The other is a much more general concern with how social/cultural movements that coalesce strongly around almost anything tend to become overzealous and insensitive to those outside it.

Names have power. Power is easily misused.

I am completely in favour of every one l having as much access as possible to the closest accounts available of the actual teachings of the Buddha. I hope that this trend continues and I extend many sadhus to all those involved in making the texts as widely accessible as possible.

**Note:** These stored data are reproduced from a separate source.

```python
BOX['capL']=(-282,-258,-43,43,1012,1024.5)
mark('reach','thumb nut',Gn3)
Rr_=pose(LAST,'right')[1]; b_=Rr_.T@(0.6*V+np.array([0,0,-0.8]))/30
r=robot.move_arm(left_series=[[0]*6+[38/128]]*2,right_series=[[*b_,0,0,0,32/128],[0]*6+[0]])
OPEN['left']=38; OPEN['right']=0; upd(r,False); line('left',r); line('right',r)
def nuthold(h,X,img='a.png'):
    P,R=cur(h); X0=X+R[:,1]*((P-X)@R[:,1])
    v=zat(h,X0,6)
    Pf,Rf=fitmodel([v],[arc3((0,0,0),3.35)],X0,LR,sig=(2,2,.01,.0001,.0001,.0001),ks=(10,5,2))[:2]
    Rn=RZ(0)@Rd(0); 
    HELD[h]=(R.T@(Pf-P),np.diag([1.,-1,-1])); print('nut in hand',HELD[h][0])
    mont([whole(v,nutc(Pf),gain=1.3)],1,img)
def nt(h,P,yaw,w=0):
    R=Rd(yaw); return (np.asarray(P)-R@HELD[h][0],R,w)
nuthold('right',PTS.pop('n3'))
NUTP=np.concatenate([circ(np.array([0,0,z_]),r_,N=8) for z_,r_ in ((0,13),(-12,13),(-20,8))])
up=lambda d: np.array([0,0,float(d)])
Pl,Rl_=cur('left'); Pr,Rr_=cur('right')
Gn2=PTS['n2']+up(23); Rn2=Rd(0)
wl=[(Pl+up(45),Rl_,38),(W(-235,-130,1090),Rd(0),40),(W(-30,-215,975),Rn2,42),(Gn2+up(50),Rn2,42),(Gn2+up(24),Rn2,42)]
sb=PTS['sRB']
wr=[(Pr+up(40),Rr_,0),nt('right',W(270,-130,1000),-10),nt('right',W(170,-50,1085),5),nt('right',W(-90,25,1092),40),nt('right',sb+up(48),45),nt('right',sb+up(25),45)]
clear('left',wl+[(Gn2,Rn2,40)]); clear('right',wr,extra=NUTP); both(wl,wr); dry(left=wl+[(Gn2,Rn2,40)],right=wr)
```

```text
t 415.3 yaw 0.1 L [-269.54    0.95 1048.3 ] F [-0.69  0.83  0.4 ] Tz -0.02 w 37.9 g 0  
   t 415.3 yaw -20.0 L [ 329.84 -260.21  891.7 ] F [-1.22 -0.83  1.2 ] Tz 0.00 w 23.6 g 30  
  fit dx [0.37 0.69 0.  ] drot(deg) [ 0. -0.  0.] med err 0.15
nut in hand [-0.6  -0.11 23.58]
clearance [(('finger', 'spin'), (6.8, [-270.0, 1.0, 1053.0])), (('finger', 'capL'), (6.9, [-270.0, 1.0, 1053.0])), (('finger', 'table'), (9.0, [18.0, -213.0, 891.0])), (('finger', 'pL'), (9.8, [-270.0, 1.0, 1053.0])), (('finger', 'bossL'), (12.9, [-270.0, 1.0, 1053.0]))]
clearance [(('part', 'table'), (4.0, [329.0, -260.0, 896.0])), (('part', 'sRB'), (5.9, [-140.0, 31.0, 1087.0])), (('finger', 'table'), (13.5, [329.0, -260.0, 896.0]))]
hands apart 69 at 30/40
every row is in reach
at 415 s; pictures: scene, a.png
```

Edit: I should have stated that I don’t doubt your sincerity and good intentions in raising this issue. It is good to discuss matters that are important to us. :pray:

Well, yes, translations and content are important. It’s a basic, we should have good translations of our sacred texts. And that’s an area where I think SC is poised to make a real difference over the next decade or so.

But apart from that, what I would look for is something more like a community of culture. I feel that there are many people operating in similar areas across different countries, but it is all very thin. A few eccentrics and oddballs working away in Hat Yai or Jakarta or Harris Park or Saarbrucken.

However, with a few luminaries as exception, much of what people read and write and practice based on Suttas stems from a very limited perspective on how to read with attention, nuance, and sympathy. I see common fallacies all the time:

  • absolutist and fundamentalist readings (despite the suttas condemning this, like, all the time!)
  • the opposite, take everything as a metaphor if it is inconvenient. (“I don’t believe in rebirth, therefore the Buddha was just using it as a metaphor.”)
  • lack of understanding of Indic context. (“The Buddha taught kamma because he was a Hindu/couldn’t say anything to contradict Hinduism.” I’m not sure exactly what the argument is here. But it’s something like, “Because Hinduism, we can throw out what we don’t like”.)
  • lack of understanding of parallels (again, Pali fundamentalism.)
  • take one passage out of context and overturn the whole of the Dhamma. (“So and so got enlightened listening to a Dhamma talk, so you don’t need jhanas!”)
  • more generally, “self-excusing” readings; looking at the texts to see what you can get out of, rather than what you can aspire to. (“You don’t need to stop thinking to get into jhana!”)
  • over-determining text critical findings (“Atthakavagga is early, therefore everything else is fake!”)
  • lack of awareness of basic findings of the field (insisting Abhidhamma was taught by the Buddha, for example.)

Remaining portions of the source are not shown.